About the Exhibition
“It is relatively easy to accept that money is an intersubjective reality. Most people are also happy to acknowledge that ancient Greek gods, evil empires and the values of alien cultures exist only in the imagination. Yet we don’t want to accept that our God, our nation or our values are mere fictions, because these are the things that give meaning to our lives…. If we want to understand the future, we must decipher the fictions that give meaning to the world.” ——-Yuval Noah Harari, Homo Deus: A Brief History of Tomorrow
21 grams is the weight of a human soul. Or so said Dr. Duncan MacDougall, a physician from Massachusetts, who in 1907 published the results of a study he conducted on six patients, measuring their mass just prior to and after death. While the loss of 21.3 grams in weight was documented in only one subject, MacDougall’s hypothesis gained traction outside the scientific community, eventually generating a host of movie and book titles while affirming for some the notion that an ephemeral idea—a belief in the unknown and unknowable—can be quantified, fixed, and felt. Sculpted 110 years later, Gehard Demetz’s 21 Grams presents a hybrid figure of a young boy merging with the elephantine form of the Hindu deity, Ganesh, god of good fortune, new beginnings, and the remover of obstacles. Here, however, the boy’s forehead is pierced through with a scepter-like rod; the divine presence is potentially both destroyer and protector. Demetz’s work consistently depicts children suffering from the psychological inheritance of the feelings, beliefs, and actions of their elders.
What are the costs and consequences of allegiance? This We Believe explores the power and evolution of belief systems—religious, political, economic—and how adherence to and rejection of these ideologies has influenced our current global culture of divisiveness and polarization. From the imagery of disillusionment and protest by Kota Ezawa, Stephanie Syjuco, and others, to revelations of historical complexity by Titus Kaphar, and Kara Walker, to visions of transcending binary definitions of identity by Maïmouna Guerresi and Zak Ové, the artworks featured question and critique unalloyed allegiance to creed or country.
The bison, as well as other symbolic nationalist imagery on view, evokes the lingering nostalgia for Manifest Destiny, the 19th-century cultural doctrine of American dominance that conflates power with progress. The waning of that power, and of the ideals of might and masculinity nurtured by the mythology of the American West is in Omero Leyva’s watercolor, Estampida. The apparently domesticated bison in ROBIN KID a.k.a. THE KID’s lifelike multi-media sculpture, The State I Am In, In The Consciousness Of A Country’s Empty Mind, is being ridden by a tattooed young man wearing branded athletic gear and carrying a baby, with a United States flag draped casually around him. Like many of the figures featured in other works by this aptly named artist, this teenager is both saddled with and astride the weight of ideological inheritance: sitting atop a synthetic bison, his movement into the future has been arrested by the competing mythologies consuming, confounding, and dividing the collective American psyche.

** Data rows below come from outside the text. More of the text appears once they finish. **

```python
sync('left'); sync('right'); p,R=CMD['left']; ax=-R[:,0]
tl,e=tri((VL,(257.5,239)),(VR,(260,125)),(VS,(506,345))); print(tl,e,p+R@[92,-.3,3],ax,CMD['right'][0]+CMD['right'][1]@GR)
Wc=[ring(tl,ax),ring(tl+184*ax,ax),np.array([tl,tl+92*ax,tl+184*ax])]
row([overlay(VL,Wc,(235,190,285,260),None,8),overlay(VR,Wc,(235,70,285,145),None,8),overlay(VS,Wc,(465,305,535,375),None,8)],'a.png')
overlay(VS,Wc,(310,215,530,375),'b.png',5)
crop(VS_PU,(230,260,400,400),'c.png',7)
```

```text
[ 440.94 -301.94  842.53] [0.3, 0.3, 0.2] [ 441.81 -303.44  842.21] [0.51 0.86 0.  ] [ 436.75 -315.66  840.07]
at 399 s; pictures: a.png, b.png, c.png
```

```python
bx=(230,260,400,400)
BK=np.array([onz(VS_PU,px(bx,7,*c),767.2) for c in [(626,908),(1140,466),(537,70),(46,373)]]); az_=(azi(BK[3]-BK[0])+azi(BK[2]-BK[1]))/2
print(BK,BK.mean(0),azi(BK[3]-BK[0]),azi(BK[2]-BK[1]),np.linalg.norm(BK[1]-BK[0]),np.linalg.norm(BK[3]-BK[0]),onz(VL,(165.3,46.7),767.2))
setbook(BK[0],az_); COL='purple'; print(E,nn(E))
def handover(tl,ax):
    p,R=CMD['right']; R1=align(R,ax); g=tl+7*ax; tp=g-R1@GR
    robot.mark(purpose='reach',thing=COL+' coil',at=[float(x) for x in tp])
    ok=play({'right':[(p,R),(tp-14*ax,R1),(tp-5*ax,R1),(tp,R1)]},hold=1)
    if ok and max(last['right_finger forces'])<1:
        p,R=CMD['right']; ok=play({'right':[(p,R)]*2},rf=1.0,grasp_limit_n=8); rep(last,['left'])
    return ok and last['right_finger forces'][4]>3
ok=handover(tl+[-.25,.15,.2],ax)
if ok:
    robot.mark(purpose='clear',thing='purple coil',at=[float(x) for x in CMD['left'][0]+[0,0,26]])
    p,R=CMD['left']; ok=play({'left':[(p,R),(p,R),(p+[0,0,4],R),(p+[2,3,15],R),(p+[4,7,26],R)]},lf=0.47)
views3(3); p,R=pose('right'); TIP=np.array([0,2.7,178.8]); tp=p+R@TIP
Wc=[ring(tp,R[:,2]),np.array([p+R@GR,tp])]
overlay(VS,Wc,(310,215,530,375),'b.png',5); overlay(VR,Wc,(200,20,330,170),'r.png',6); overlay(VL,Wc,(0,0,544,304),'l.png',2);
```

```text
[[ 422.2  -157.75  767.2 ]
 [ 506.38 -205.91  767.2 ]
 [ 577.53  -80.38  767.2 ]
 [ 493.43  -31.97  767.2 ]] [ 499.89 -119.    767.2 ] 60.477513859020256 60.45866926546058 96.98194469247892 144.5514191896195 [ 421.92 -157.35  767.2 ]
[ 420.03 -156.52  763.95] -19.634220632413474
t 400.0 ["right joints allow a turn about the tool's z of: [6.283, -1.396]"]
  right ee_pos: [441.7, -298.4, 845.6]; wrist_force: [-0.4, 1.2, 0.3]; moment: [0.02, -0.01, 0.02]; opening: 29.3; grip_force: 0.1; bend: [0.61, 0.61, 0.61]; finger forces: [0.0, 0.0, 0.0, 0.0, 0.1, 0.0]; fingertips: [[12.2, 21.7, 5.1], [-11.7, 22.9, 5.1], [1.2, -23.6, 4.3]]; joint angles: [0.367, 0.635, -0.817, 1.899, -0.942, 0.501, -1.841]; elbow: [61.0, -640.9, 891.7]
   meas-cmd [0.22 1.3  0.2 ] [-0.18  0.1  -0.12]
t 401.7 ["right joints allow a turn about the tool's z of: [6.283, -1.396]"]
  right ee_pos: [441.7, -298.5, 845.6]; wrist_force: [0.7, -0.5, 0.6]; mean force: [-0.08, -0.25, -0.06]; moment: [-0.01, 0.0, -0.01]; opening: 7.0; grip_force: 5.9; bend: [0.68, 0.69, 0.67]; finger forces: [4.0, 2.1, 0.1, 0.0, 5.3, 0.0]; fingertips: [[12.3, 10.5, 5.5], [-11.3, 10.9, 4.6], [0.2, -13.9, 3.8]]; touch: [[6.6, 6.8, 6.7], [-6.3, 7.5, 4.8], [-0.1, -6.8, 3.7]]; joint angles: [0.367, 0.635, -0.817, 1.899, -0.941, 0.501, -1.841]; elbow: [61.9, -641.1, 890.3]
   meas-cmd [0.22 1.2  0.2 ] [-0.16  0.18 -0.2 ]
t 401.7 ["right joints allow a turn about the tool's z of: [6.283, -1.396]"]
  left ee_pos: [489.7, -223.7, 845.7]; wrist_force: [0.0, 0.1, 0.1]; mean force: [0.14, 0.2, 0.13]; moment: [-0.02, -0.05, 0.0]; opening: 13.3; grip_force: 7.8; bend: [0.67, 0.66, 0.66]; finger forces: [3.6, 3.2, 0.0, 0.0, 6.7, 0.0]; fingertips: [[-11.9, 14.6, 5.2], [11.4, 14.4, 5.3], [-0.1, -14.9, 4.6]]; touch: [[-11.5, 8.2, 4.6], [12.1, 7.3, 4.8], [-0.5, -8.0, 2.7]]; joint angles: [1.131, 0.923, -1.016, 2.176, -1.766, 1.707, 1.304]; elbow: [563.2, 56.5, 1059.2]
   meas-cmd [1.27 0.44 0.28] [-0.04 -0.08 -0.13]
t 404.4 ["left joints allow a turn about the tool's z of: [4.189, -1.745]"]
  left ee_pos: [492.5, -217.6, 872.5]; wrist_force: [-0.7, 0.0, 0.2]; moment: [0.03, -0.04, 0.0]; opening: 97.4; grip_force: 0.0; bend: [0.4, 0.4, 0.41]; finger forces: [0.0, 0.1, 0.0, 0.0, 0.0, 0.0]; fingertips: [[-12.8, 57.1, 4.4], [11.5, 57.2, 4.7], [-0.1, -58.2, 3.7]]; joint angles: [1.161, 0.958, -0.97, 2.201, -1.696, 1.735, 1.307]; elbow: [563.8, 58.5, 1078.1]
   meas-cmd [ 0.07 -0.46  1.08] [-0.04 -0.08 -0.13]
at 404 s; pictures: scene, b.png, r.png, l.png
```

The legacy of this masculinist mythology still haunts the oft-hallowed battlefields of American football, where the display and definition of patriotism is currently being contested, as issues of race, state-sanctioned violence, and allegiance to the flag collide along and within the bodies and minds of those in the arena and beyond. Kota Ezawa’s animation, National Anthem, presents scenes of protest at various National Football League games, showing players kneeling during the singing of “The Star-Spangled Banner,” a practice begun by former San Francisco quarterback Colin Kaepernick in 2016, in response to the high incidence of police brutality targeting Black men and boys in the U.S. The camera pans slowly over Ezawa’s hand-painted watercolor images, accompanied by a cello quartet playing a rendition of the national anthem that sounds both like an elegy and a requiem. Unlike news reports onscreen that highlight the tension and drama of these events, Ezawa mediates these scenes through his own, humanist perspective, one that aligns allegiance with freedom of thought and expression. “Growing up in a multi-national, biracial family, I never developed a strong connection to patriotism,” the artist explains. “Yet, seeing the national anthem protests of NFL football players gave me an unexpected feeling of national pride for my adopted home, the USA.”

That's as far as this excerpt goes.